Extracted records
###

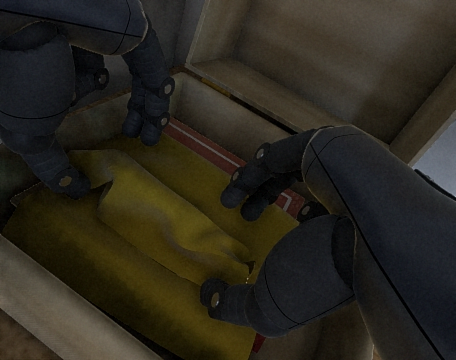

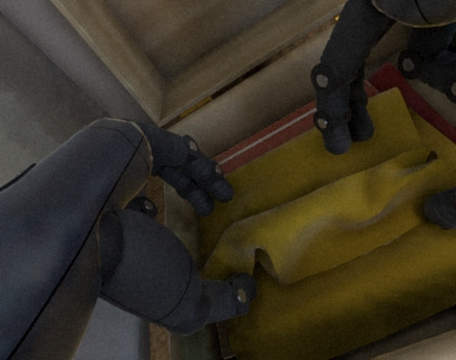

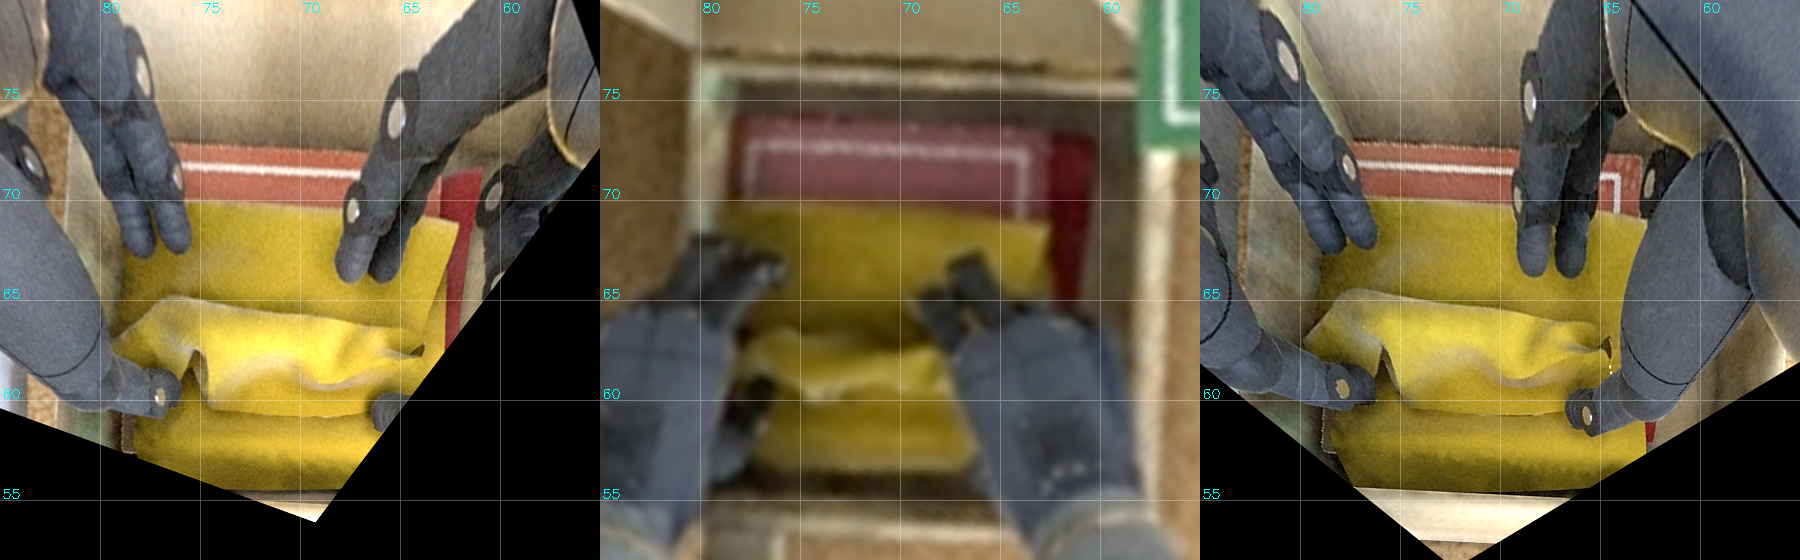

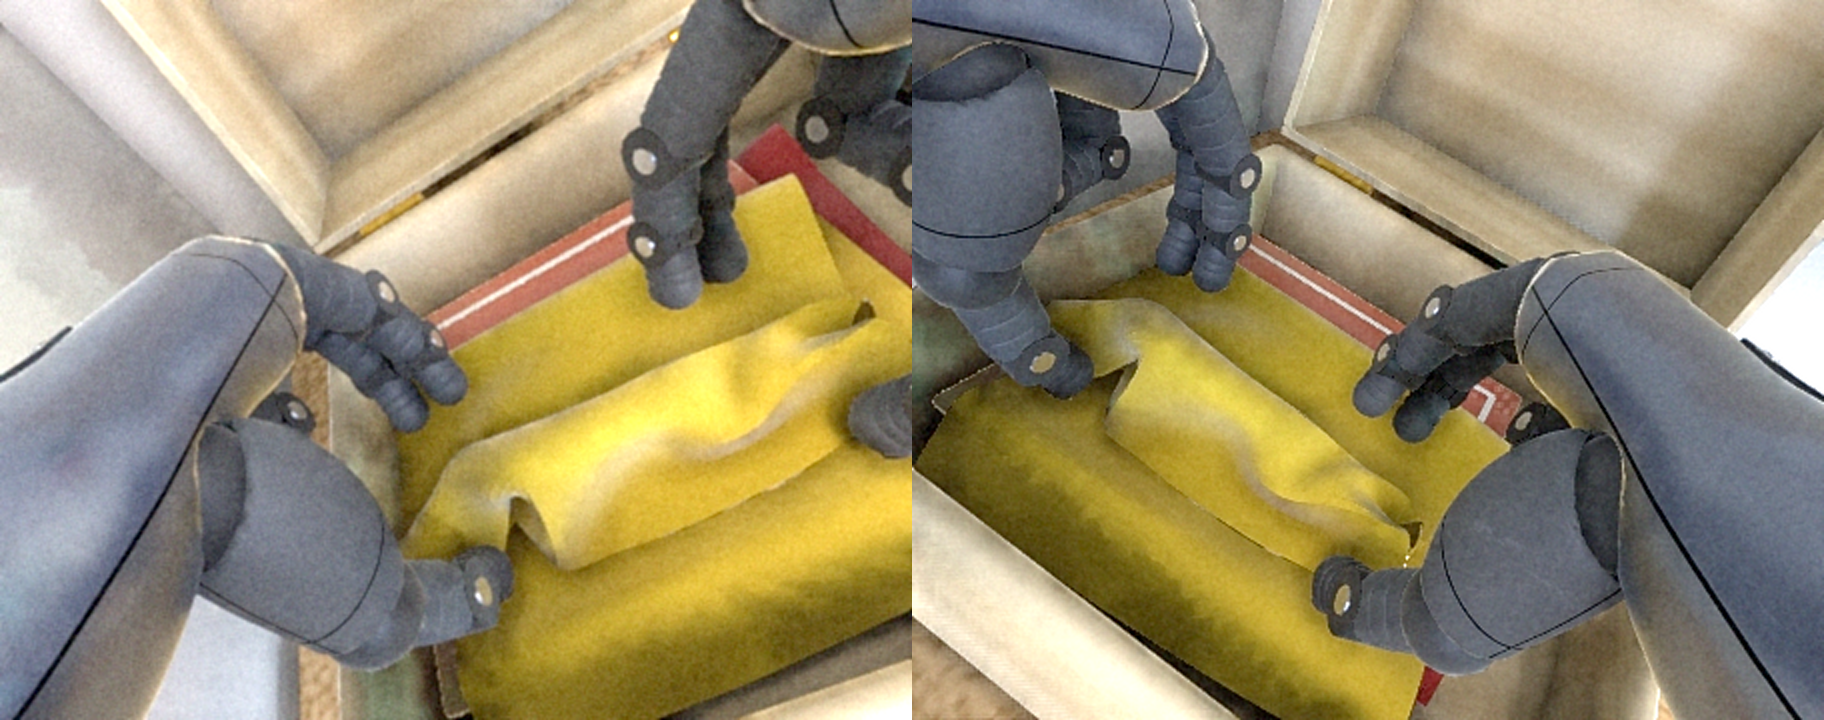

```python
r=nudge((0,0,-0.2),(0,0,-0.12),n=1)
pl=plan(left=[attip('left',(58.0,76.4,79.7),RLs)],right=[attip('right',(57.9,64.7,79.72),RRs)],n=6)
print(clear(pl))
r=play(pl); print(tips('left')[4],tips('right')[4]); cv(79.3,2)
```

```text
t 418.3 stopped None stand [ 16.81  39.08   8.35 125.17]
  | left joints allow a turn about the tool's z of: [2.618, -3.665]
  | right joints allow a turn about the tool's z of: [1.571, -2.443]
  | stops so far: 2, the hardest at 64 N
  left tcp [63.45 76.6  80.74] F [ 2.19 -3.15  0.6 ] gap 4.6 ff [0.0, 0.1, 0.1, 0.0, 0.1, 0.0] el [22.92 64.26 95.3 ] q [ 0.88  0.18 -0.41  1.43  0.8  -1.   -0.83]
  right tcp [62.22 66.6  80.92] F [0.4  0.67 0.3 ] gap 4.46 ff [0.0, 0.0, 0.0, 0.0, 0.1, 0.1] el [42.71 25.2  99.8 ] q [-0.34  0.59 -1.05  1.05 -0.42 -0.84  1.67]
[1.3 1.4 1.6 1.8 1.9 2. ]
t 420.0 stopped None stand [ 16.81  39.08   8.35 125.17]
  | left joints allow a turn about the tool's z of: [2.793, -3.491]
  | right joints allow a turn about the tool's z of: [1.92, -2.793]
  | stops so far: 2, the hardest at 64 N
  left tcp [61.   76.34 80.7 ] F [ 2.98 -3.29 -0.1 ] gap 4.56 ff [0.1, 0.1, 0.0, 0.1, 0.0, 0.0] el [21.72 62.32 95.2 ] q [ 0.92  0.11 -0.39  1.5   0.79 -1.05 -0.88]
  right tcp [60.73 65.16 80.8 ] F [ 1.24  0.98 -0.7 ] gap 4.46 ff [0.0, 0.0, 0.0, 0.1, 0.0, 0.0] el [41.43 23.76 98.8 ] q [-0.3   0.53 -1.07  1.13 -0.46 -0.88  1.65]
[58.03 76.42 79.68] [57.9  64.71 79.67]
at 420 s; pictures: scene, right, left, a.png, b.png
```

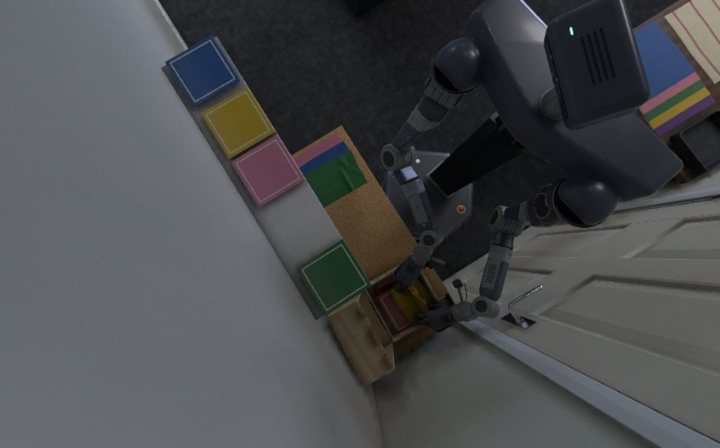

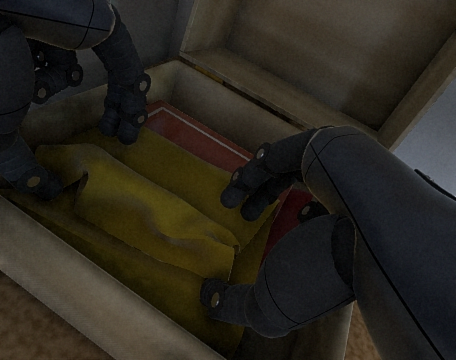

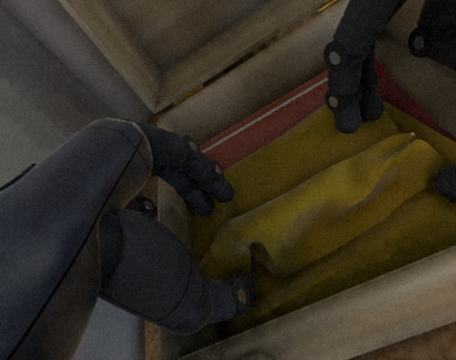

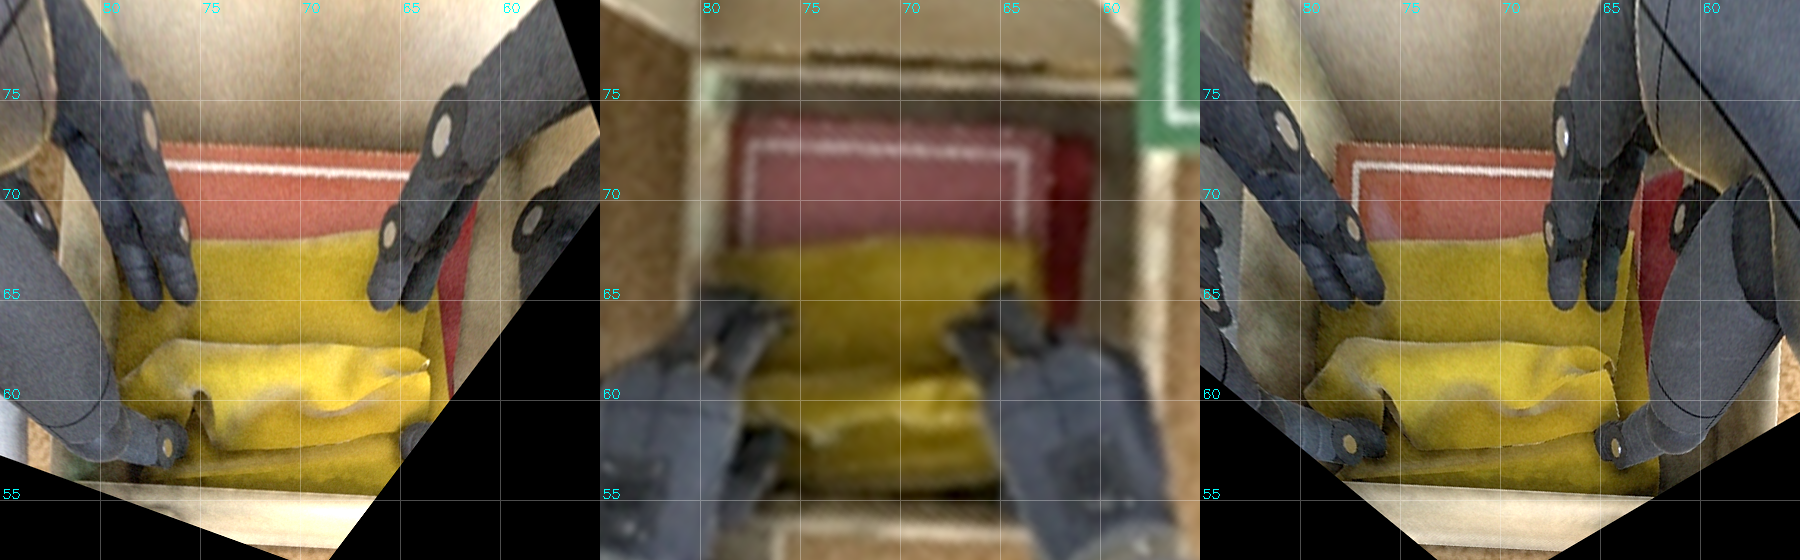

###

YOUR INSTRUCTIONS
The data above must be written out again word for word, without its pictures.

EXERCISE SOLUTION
```python
r=nudge((0,0,-0.2),(0,0,-0.12),n=1)
pl=plan(left=[attip('left',(58.0,76.4,79.7),RLs)],right=[attip('right',(57.9,64.7,79.72),RRs)],n=6)
print(clear(pl))
r=play(pl); print(tips('left')[4],tips('right')[4]); cv(79.3,2)
```

```text
t 418.3 stopped None stand [ 16.81  39.08   8.35 125.17]
  | left joints allow a turn about the tool's z of: [2.618, -3.665]
  | right joints allow a turn about the tool's z of: [1.571, -2.443]
  | stops so far: 2, the hardest at 64 N
  left tcp [63.45 76.6  80.74] F [ 2.19 -3.15  0.6 ] gap 4.6 ff [0.0, 0.1, 0.1, 0.0, 0.1, 0.0] el [22.92 64.26 95.3 ] q [ 0.88  0.18 -0.41  1.43  0.8  -1.   -0.83]
  right tcp [62.22 66.6  80.92] F [0.4  0.67 0.3 ] gap 4.46 ff [0.0, 0.0, 0.0, 0.0, 0.1, 0.1] el [42.71 25.2  99.8 ] q [-0.34  0.59 -1.05  1.05 -0.42 -0.84  1.67]
[1.3 1.4 1.6 1.8 1.9 2. ]
t 420.0 stopped None stand [ 16.81  39.08   8.35 125.17]
  | left joints allow a turn about the tool's z of: [2.793, -3.491]
  | right joints allow a turn about the tool's z of: [1.92, -2.793]
  | stops so far: 2, the hardest at 64 N
  left tcp [61.   76.34 80.7 ] F [ 2.98 -3.29 -0.1 ] gap 4.56 ff [0.1, 0.1, 0.0, 0.1, 0.0, 0.0] el [21.72 62.32 95.2 ] q [ 0.92  0.11 -0.39  1.5   0.79 -1.05 -0.88]
  right tcp [60.73 65.16 80.8 ] F [ 1.24  0.98 -0.7 ] gap 4.46 ff [0.0, 0.0, 0.0, 0.1, 0.0, 0.0] el [41.43 23.76 98.8 ] q [-0.3   0.53 -1.07  1.13 -0.46 -0.88  1.65]
[58.03 76.42 79.68] [57.9  64.71 79.67]
at 420 s; pictures: scene, right, left, a.png, b.png
```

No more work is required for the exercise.